• Risk Factors & Prevention

  • Eighty percent of strokes can be prevented through healthy lifestyle choices and treatment of risk factors. Stroke is preventable and treatable. In fact, a vital component of our stroke program is a coordinated, multi-disciplinary rapid-response system of care for the treatment of a stroke victim and their family. Stroke is sudden and a 911 emergency because the treatment you receive in the first few moments and the first hours of a stroke can save your life and help reduce debilitating effects.

    Understanding the factors that increase your risk of a stroke and recognizing the symptoms may help you prevent a stroke. Although they are more common in older adults, strokes can occur at any age.

    Controllable or treatable risk factors for stroke include:

    • High blood pressure (uncontrolled) - Blood pressure of 140/90 mm Hg or higher is the most important risk factor for stroke. It usually has no specific symptoms and no early warning signs. That's why it is important to have your blood pressure checked regularly. Controlling your blood pressure is crucial to stroke prevention.
    • Smoking- Decrease your risk by quitting smoking. Your risk may be increased further if you use some forms of oral contraceptives and are a smoker. There is recent evidence that long-term secondhand smoke exposure may increase your risk of stroke.
    • Know your numbers - It is crucial to control your blood pressure, cholesterol levels and body mass index. All of these can contribute to your risk of stroke. See your physician for a complete physical.
    • Carotid or other artery disease - The carotid arteries in your neck supply blood to your brain.
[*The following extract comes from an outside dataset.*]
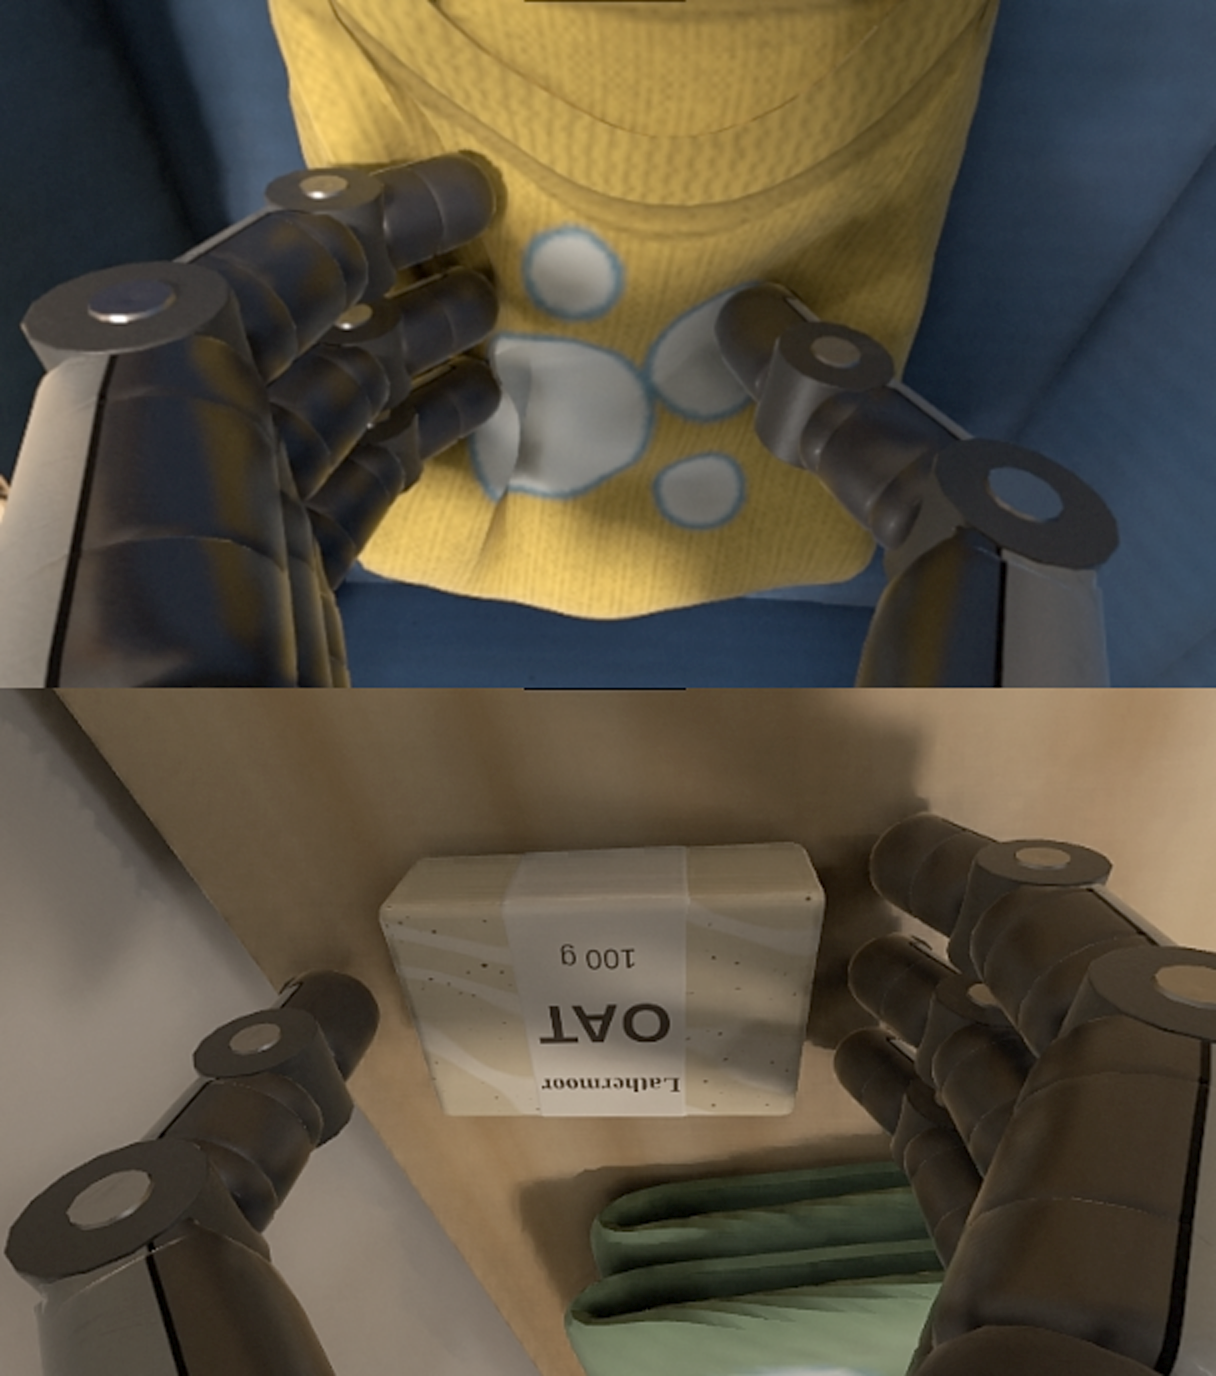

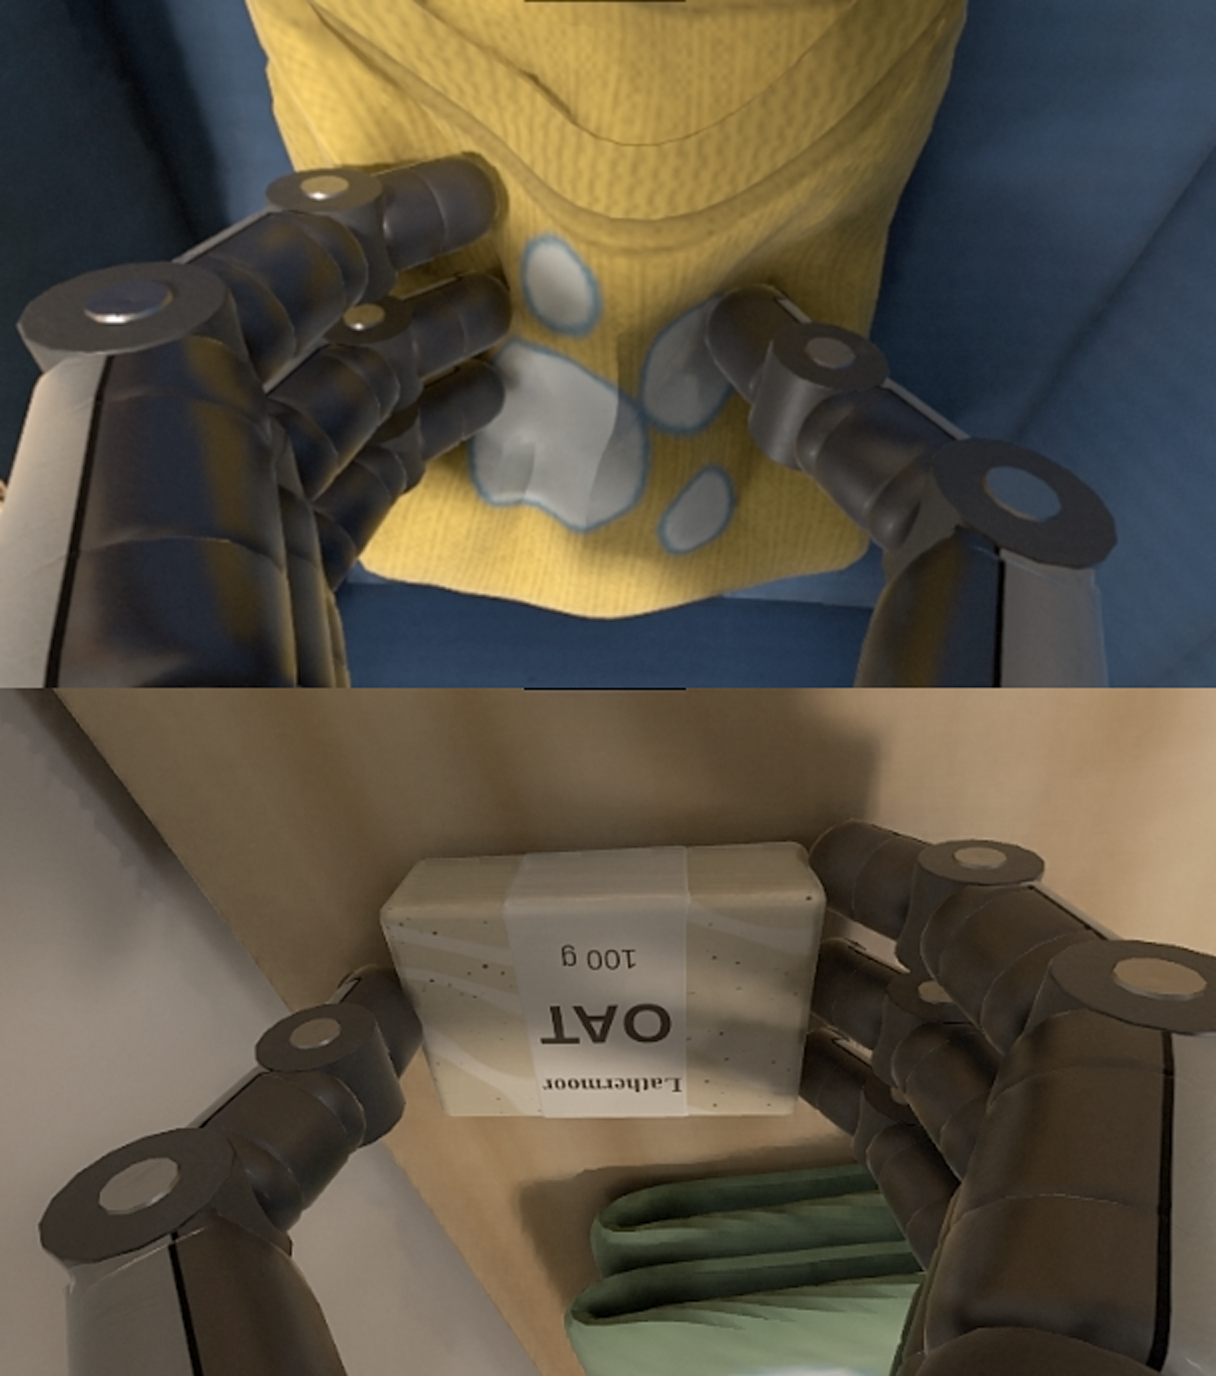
A carotid artery narrowed by fatty deposits from atherosclerosis (plaque buildups in artery walls) may become blocked by a blood clot. Carotid arteries are treated by neurosurgeons through a procedure in which an incision is made in the neck and plaque is removed from the artery.
    • History of transient ischemic attacks (TIAs ) - About 30 percent of stroke patients have a history of TIAs. Common temporary symptoms include difficulty speaking or understanding others, loss or blurring of vision in one eye, and loss of strength or numbness in an arm or leg. Usually these symptoms resolve in less than 10 to 20 minutes, and almost always within one hour. Even if all the symptoms resolve, it is very important that anyone experiencing these symptoms call 911 and immediately be evaluated by a qualified physician.
    • Diabetes - It is crucial to control your blood sugar levels, blood pressure, and cholesterol levels. Diabetes, especially when untreated, puts you at greater risk of stroke and has many other serious health implications.
    • High blood cholesterol - A high level of total cholesterol in the blood (240 mg/dL or higher) is a major risk factor for heart disease, which raises your risk of stroke. You can often improve your cholesterol levels by decreasing the salt and saturated fat in your diet. However, some people inherit genes associated with elevated levels of cholesterol. Although they may eat well and exercise, they still may have high cholesterol, and must take medication to control it.
    • Physical inactivity and obesity - Being inactive, obese or both can increase your risk of high blood pressure, high blood cholesterol, diabetes, heart disease and stroke. Getting 30 minutes of moderate exercise, five days a week can help reduce your risk of stroke. Check with your doctor first before starting any exercise program if you have any health problems or have been inactive. Recent research shows evidence that people receiving hormone replacement therapy (HRT) have an overall 29 percent increased risk of stroke, in particular ischemic stroke.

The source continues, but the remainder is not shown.